是川銀蔵・・・相場師一代(6)仕入れの商売

是川銀蔵

銀蔵は強制送還を逃れ主計の仕事をしていたが、半日で終わるので商売を始めようと思った。主計少尉にこう切り出した。「軍隊は、鶏・卵・野菜など毎日中国人から買い付けていますが、この一部を私にやらしてもらえませんでしょうか。私なら今より安く仕入れられます。」

主計少尉は「それほど自信があるならやってみろ」と許可を出したが、銀蔵には仕入れる金が無い。金を貸してほしいというと、少尉は「ばかもん!公金ではないか。」と怒ったものの、銀蔵は主計の仕事で信用がついていた。渋々ながら金を貸してくれた。便宜上は銀蔵が仕入れたものを「買って支払った」ということにしてくれた。

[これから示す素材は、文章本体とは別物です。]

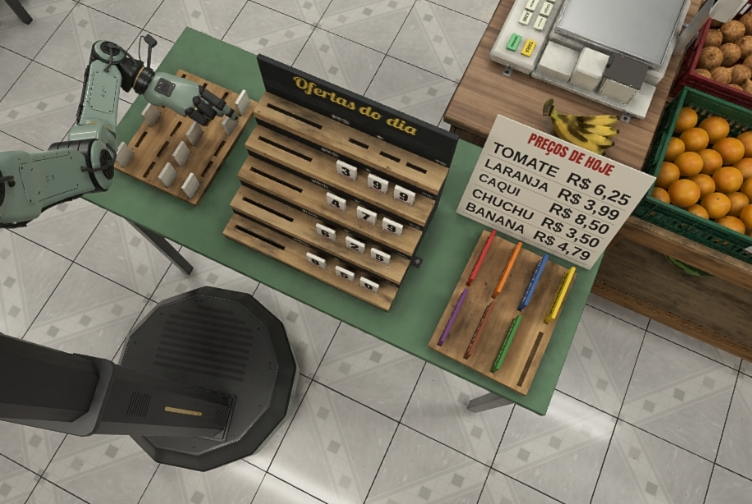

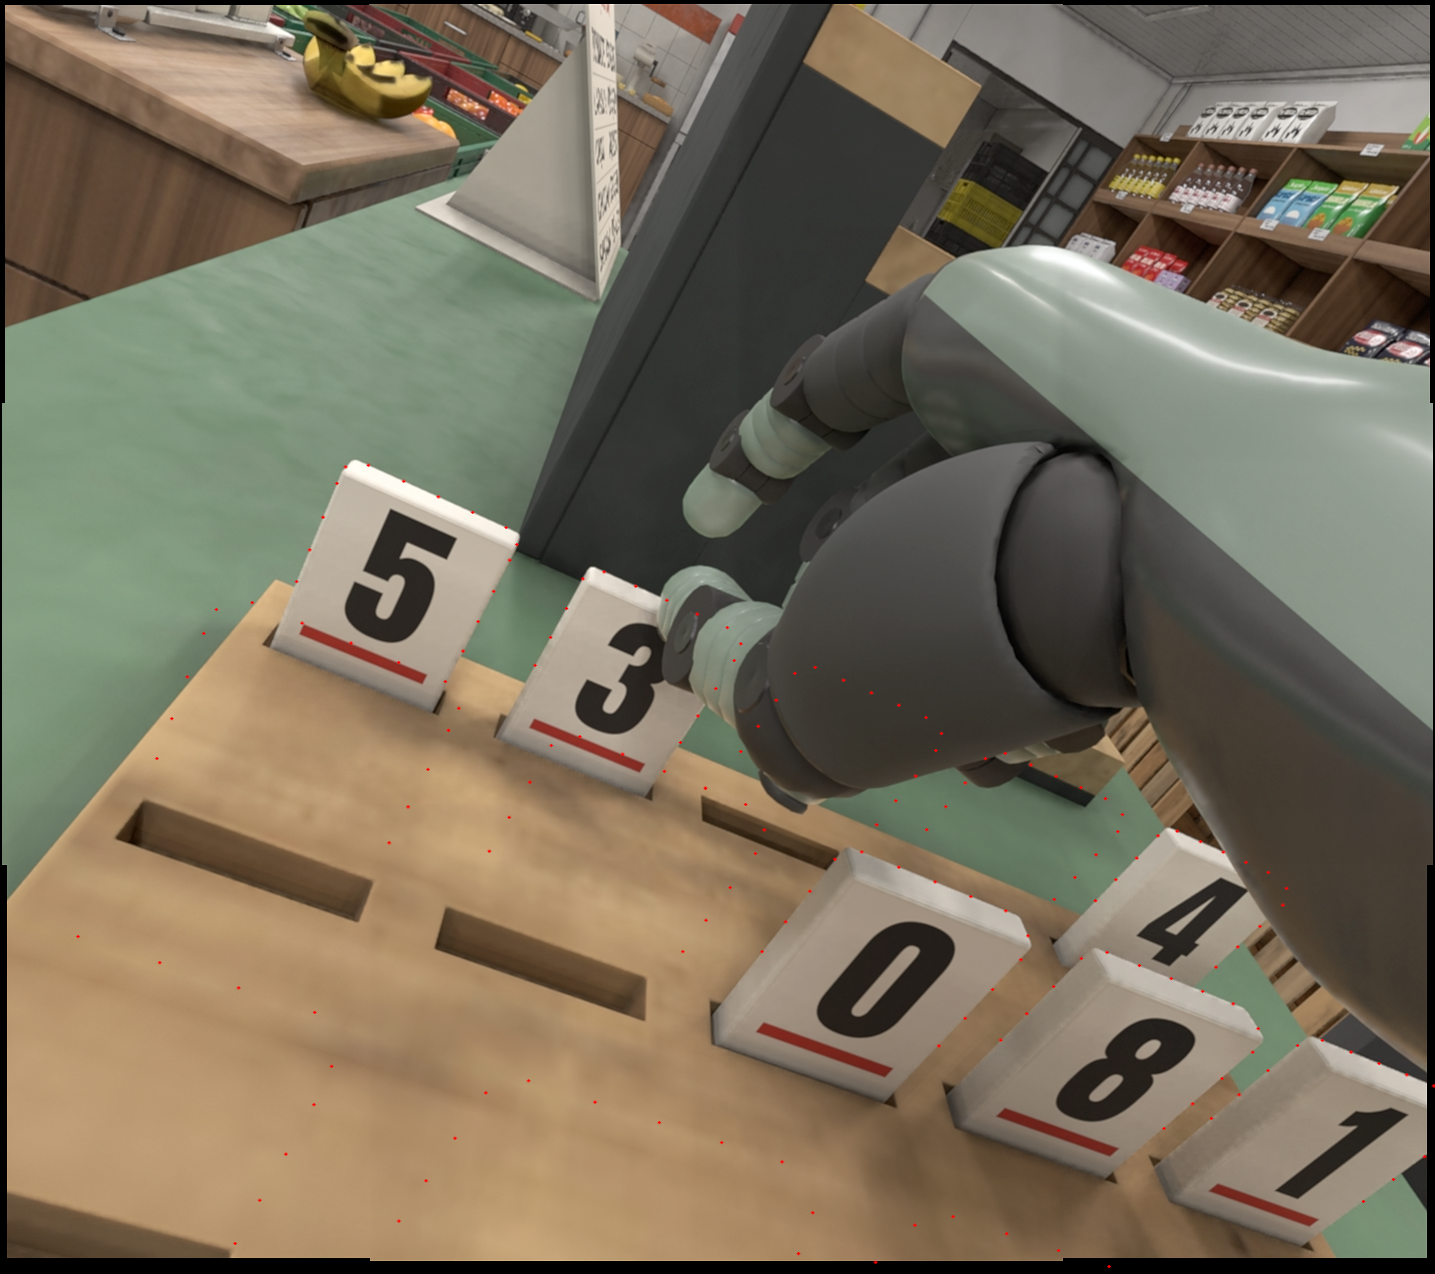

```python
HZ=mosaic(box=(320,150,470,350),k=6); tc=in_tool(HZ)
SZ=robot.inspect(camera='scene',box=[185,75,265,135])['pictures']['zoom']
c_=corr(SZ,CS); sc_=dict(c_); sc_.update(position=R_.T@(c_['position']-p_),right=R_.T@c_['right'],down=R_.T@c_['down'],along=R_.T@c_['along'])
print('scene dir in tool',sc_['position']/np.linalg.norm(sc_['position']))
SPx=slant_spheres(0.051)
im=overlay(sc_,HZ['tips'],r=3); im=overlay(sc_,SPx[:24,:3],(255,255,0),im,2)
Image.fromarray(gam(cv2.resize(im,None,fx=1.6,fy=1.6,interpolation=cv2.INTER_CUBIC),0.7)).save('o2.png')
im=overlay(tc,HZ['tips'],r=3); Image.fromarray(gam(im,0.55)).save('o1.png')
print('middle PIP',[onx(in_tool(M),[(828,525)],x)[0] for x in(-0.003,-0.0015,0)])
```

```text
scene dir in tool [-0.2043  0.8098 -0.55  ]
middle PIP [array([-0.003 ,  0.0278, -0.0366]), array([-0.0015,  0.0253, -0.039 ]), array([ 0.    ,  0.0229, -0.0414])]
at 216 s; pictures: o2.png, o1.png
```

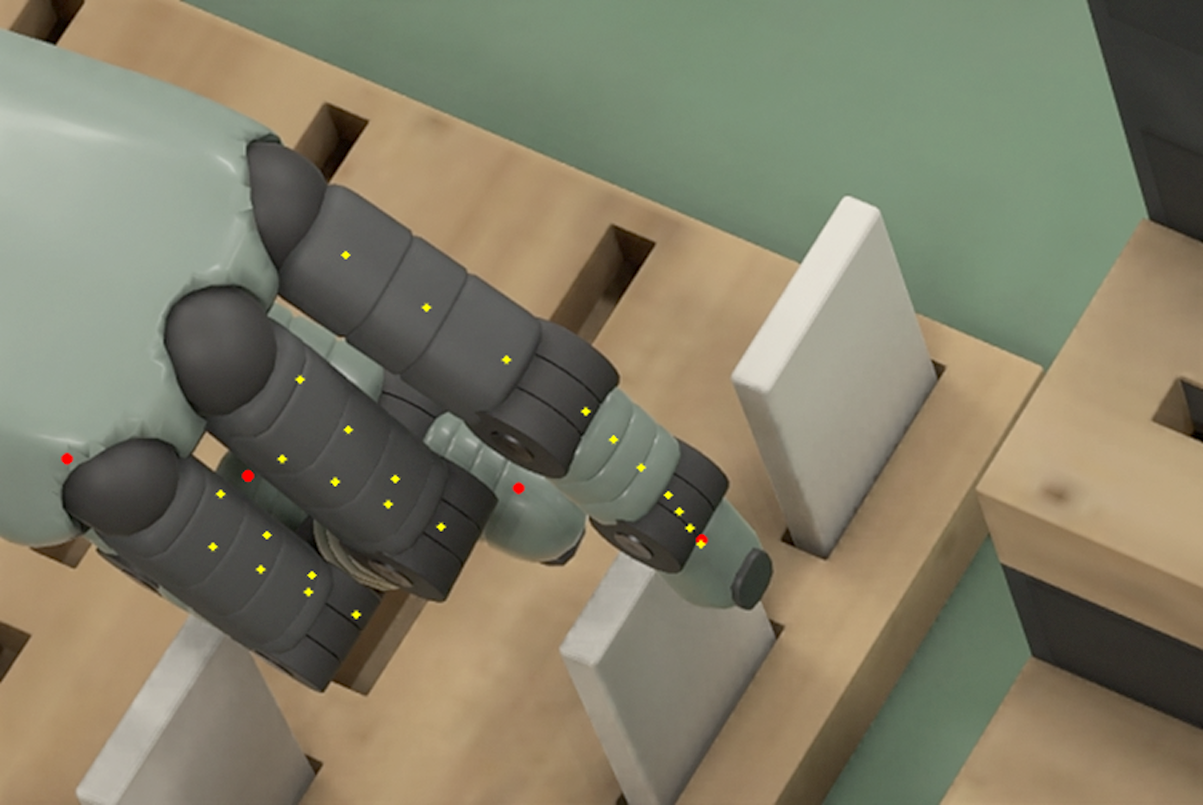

何せ、その伝票は銀蔵自身が処理するのだから問題はない。最初に三百円の金を借りて中国人の村に買い出しに行ったが、銀蔵はろくに中国語も話せない。それに16歳の子供が来てもろくに相手にもしてもらえなかった。これでは仕入れの仕事にならない。銀蔵はこのままではいけないと、知恵を絞った。そして、一計を思いつくのだった。